All these put together really affected my sleep. When someone has a kidney disease they already have interrupted sleep as the kidney disease also effects the adrenal glands and our adrenal makes our lovely cortisol. So with having a dominance of cortisol this will affect your sleep. The food I was eating is toxic to my body which gave me broken sleep because my body was still trying to process the food, which didn’t help as I would be craving. I even had a night or two where I was eating up to the point before I go to bed. This would also wake me up in the middle of the night feeling thirsty from the processed salt in the food and some mornings I woke up with a dry mouth. At times, it felt like I was hung over from a big night of drinking. This cause can be from refined sugar. Even though knowing this is still blew my mind that food can have this type of effect on you. Having to go to the bathroom to do a number two in the middle of the night tells me that this is not right, either, as this is the liver trying to push out the nasty toxins in my body and it can’t wait until the morning. This experience surely told me how these types of foods really affect my body physically. When going through this in the middle of the night all I can do is think, my poor body, my poor kidneys.

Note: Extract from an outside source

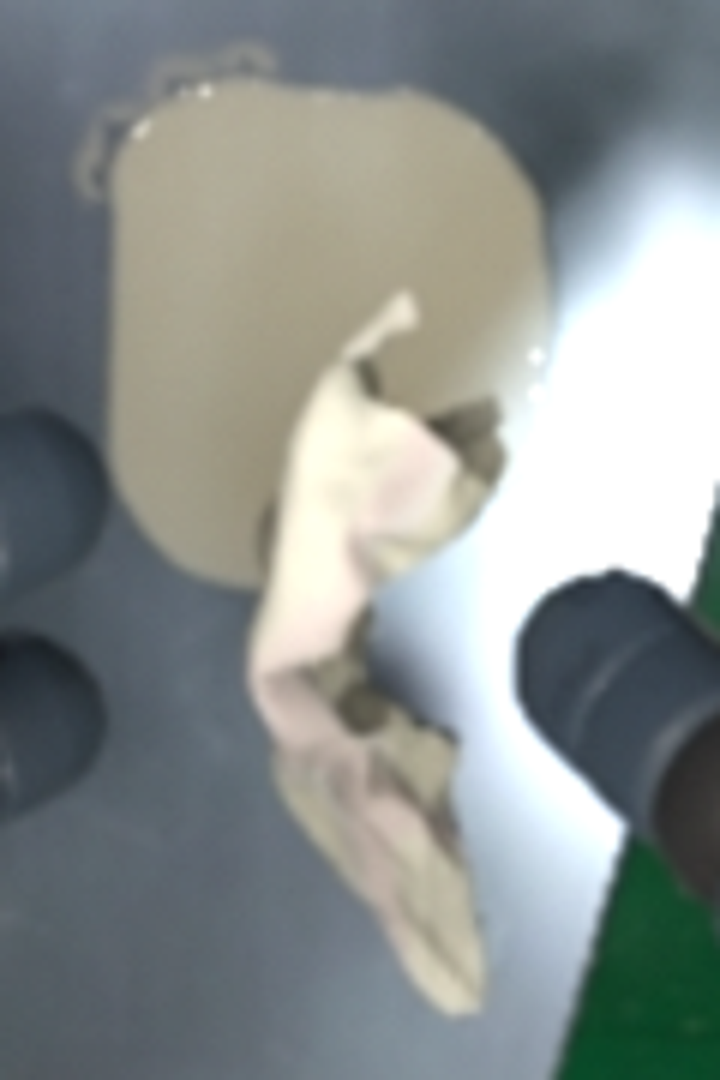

Some people who have emotional or mental issues can also suffer without knowing it. I have suffered from depression and one thing I really noticed is how it affected me mentally. I normally have a great self-care morning routine which includes meditation, a yoga practice, tongue scraping, writing and dry brush body scrubbing. But due to my lack of sleep I had no energy to get up so I would stay in bed, go back to sleep, which was most mornings or when in such a blue state look at social media and see how prefect people’s lives where. Then started to be really hard on myself which brought on the blues even more, as my energy level and drive has gone down. I came to realise that this is not a good habit to be creating as it also affects the rest of my day by having a lack of motivation to get things done that I want and need to get done; my work ethic went down the drain and the foggy brain and lack of concentration didn’t help, either. When it came to teaching yoga, that was a big effort. I did see how this empowered my negative self-talk and thoughts. Things like, “Why did I eat that? You are fat enough,” “Why should I care about them, they don’t about me,” to a point they were very dominant and at times very overpowering. It felt like the grey cloud was following me around. This was scary to see as I have been working very hard on reprogramming the way I think with meditation, breath work and gratitude writing. This now brought my attention to people who suffer from any mental illness and how poor foods choices don’t support the healthy brain and mind.

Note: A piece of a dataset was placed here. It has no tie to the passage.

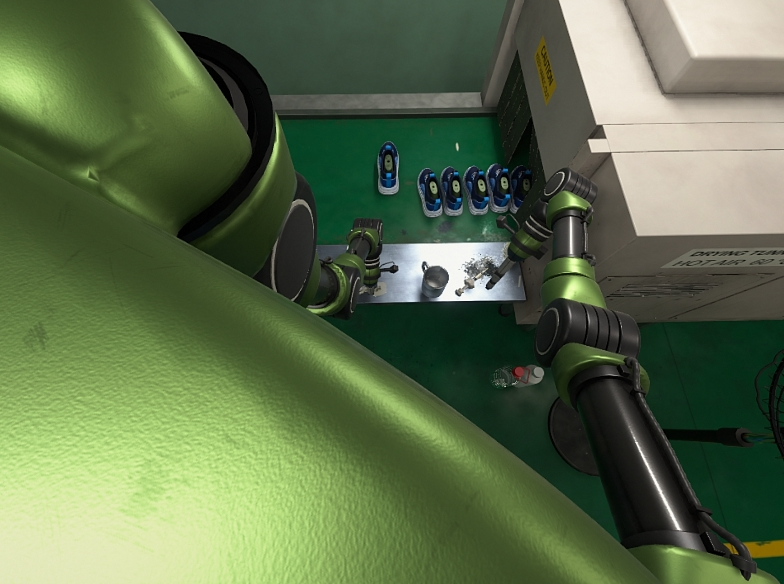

I never understood in my younger years when people would say, “My body is my temple.” I always thought, what hippies why don’t you just relax and enjoy life. But how can you enjoy life when you are sick either physically or mentally? What I now can see is that you can’t and I really understand that my body is my temple. We may live longer but that extended life span we tend to die slowly with all the disease that are becoming more common now. It was scary to see in 10 days how this has affected me.
With going on this little experiment, it has brought a stronger awareness on how whole real foods help support and nourish our body, not just with weight control but our overall health body, mind and soul.